Spectro-Riemannian Graph Neural Networks
- URL: http://arxiv.org/abs/2502.00401v1
- Date: Sat, 01 Feb 2025 11:31:01 GMT
- Title: Spectro-Riemannian Graph Neural Networks
- Authors: Karish Grover, Haiyang Yu, Xiang Song, Qi Zhu, Han Xie, Vassilis N. Ioannidis, Christos Faloutsos,
- Abstract summary: We propose the first graph representation learning paradigm that unifies CUrvature (geometric) and SPectral insights.
Cusp Laplacian is an extension of the traditional graph Laplacian based on Ollivier-Ricci curvature.
Cusp Pooling is a hierarchical attention mechanism combined with a curvature-based positional encoding.
Empirical evaluation across eight homophilic and heterophilic datasets demonstrates the superiority of CUSP in node classification and link prediction tasks.

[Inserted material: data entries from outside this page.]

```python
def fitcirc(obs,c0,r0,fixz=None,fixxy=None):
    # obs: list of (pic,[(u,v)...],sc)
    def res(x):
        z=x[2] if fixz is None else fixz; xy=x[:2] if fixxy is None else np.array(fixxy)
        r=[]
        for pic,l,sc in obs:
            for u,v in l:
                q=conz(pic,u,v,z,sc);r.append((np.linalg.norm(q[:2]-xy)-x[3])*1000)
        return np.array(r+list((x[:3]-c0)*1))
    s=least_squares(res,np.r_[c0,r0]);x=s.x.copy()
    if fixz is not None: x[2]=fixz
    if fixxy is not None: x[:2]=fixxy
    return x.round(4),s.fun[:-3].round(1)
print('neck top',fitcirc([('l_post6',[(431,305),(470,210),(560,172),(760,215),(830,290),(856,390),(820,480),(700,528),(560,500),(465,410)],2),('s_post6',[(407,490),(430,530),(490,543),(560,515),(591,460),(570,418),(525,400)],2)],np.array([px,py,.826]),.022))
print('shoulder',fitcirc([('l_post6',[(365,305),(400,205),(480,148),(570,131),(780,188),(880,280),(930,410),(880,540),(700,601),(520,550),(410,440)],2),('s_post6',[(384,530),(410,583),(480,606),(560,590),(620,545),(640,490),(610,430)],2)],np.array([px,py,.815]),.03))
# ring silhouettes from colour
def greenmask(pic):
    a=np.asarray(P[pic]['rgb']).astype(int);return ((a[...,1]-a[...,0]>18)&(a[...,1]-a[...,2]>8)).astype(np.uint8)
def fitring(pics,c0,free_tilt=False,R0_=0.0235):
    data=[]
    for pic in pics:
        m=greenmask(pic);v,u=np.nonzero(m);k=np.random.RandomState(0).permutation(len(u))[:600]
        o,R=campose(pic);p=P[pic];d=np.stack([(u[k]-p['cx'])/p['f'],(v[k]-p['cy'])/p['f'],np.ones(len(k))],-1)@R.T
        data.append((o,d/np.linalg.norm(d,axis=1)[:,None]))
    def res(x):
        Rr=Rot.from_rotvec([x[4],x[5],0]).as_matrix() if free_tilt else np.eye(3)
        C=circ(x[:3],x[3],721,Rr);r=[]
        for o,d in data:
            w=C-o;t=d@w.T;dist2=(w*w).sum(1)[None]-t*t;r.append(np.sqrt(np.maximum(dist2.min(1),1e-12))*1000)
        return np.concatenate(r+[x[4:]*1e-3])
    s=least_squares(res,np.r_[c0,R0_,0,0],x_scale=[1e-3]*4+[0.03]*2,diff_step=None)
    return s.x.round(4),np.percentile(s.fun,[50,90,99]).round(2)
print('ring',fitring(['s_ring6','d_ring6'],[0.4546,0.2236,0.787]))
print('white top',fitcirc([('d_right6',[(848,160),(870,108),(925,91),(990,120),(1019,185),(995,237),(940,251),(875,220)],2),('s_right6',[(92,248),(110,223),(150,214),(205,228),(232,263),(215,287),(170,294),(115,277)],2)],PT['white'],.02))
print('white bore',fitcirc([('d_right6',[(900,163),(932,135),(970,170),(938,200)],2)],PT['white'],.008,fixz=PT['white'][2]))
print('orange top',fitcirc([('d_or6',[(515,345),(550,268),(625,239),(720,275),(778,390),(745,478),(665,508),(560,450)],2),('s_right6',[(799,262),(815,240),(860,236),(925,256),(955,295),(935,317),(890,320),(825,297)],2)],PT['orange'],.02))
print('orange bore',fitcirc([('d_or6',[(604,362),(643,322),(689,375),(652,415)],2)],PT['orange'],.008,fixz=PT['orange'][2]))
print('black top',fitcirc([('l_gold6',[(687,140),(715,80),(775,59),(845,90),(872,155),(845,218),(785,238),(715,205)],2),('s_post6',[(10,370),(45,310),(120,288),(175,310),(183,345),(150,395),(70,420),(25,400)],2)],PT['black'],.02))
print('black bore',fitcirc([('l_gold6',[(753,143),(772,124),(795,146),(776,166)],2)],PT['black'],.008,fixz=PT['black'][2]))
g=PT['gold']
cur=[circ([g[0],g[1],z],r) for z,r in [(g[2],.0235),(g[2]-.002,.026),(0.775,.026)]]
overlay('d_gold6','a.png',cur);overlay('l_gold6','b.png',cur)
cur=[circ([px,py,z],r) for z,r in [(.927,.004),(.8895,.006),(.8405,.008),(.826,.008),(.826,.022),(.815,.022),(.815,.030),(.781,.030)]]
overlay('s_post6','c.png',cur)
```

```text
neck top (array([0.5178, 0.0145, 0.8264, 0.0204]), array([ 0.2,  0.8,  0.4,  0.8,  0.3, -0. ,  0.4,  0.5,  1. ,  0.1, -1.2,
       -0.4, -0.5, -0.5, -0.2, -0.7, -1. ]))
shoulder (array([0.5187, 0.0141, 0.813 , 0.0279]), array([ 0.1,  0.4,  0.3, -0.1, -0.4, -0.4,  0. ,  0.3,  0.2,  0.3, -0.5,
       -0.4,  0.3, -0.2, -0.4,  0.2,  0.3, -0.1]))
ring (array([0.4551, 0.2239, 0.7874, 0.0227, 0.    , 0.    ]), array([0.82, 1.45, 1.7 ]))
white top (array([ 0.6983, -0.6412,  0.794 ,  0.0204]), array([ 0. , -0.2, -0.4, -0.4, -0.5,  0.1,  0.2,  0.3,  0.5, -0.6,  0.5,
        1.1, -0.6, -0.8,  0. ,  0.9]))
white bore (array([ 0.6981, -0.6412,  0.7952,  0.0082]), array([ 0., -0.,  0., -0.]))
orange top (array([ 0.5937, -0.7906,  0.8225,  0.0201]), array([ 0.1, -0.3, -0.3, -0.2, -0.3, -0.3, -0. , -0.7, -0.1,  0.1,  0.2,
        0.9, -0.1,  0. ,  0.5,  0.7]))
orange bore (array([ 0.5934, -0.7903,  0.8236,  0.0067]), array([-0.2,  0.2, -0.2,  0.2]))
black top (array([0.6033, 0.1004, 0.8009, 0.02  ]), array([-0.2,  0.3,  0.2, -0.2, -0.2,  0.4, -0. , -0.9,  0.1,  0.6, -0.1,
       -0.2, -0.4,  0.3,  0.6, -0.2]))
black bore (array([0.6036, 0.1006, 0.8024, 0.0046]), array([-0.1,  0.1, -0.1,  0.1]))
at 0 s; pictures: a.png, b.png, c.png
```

- Score: 39.901731107377095
- License:
- Abstract: Can integrating spectral and curvature signals unlock new potential in graph representation learning? Non-Euclidean geometries, particularly Riemannian manifolds such as hyperbolic (negative curvature) and spherical (positive curvature), offer powerful inductive biases for embedding complex graph structures like scale-free, hierarchical, and cyclic patterns. Meanwhile, spectral filtering excels at processing signal variations across graphs, making it effective in homophilic and heterophilic settings. Leveraging both can significantly enhance the learned representations. To this end, we propose Spectro-Riemannian Graph Neural Networks (CUSP) - the first graph representation learning paradigm that unifies both CUrvature (geometric) and SPectral insights. CUSP is a mixed-curvature spectral GNN that learns spectral filters to optimize node embeddings in products of constant-curvature manifolds (hyperbolic, spherical, and Euclidean). Specifically, CUSP introduces three novel components: (a) Cusp Laplacian, an extension of the traditional graph Laplacian based on Ollivier-Ricci curvature, designed to capture the curvature signals better; (b) Cusp Filtering, which employs multiple Riemannian graph filters to obtain cues from various bands in the eigenspectrum; and (c) Cusp Pooling, a hierarchical attention mechanism combined with a curvature-based positional encoding to assess the relative importance of differently curved substructures in our graph. Empirical evaluation across eight homophilic and heterophilic datasets demonstrates the superiority of CUSP in node classification and link prediction tasks, with a gain of up to 5.3% over state-of-the-art models.